Le ultime decisioni dell'Europa sono «un'occasione storica» da non sprecare. Francia e Germania hanno accettato di mobilitare ciò che rifiutarono nel 2008 e nel 2011. Secondo i calcoli di Confindustria l'Italia avrà a disposizione misure pari a un quarto del suo Pil. Invoca l'uso delle risorse del Mes, sconsiglia - come invece propone il numero uno di Intesa Carlo Messina - l'indebitamento con emissioni nazionali, perché ricorrere a titoli esentasse aggraverebbe l'accumulazione di risparmi che vanno dirottati verso le imprese.
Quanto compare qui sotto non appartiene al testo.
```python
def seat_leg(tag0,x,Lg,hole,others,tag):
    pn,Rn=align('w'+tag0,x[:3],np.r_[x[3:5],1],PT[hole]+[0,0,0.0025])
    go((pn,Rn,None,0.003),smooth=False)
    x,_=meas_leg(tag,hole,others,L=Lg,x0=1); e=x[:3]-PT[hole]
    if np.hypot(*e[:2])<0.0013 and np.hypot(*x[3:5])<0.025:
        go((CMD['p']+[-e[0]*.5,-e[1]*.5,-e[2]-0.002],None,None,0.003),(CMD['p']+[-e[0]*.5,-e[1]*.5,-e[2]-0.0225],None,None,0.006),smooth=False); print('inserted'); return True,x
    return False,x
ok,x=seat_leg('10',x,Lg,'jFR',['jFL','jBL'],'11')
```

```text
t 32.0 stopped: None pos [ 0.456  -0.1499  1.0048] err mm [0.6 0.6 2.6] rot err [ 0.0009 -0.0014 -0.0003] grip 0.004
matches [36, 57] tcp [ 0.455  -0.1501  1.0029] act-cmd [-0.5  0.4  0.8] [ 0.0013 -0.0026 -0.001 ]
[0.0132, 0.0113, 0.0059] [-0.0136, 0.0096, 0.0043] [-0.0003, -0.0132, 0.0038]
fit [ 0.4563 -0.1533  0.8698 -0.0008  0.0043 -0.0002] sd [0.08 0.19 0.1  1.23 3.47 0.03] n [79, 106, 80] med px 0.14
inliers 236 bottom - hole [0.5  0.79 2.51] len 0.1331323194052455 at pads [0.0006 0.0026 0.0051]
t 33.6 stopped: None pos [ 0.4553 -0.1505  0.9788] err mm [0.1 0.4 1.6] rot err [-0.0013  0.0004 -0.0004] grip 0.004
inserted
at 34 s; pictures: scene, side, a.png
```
carlo messina carlo messina

 

Bonomi insiste nel dire che avrebbe voluto vedere il governo impegnato in un "cronoprogramma", «una seria valutazione ex ante delle priorità», non una lista generica di riforme, dal fisco agli ammortizzatori sociali. In attesa di maggior concretezza Bonomi indica tre obiettivi strategici che spera diventino anche quelli del governo. Il primo è la produttività, «di cui in Italia non parla più nessuno da venticinque anni».

 

Poca produttività significa imprese più piccole, meno patrimonializzate, minori investimenti. Occorre un governo capace di visione: politiche attive del lavoro che evitino l'abbraccio mortale del reddito di cittadinanza (qui il riferimento è alla gestione fallimentare di Mimmo Parisi), un piano digitale che ci schiodi dall'essere il quartultimo Paese europeo per l'economia digitale. Ma soprattutto: una spesa pubblica migliore e un piano per la riduzione del debito pubblico. Perché il paracadute della Banca centrale europea - oggi il principale acquirente del debito italiano - non resterà aperto all'infinito. E il giorno in cui si chiuderà rischiamo di precipitare nel vuoto.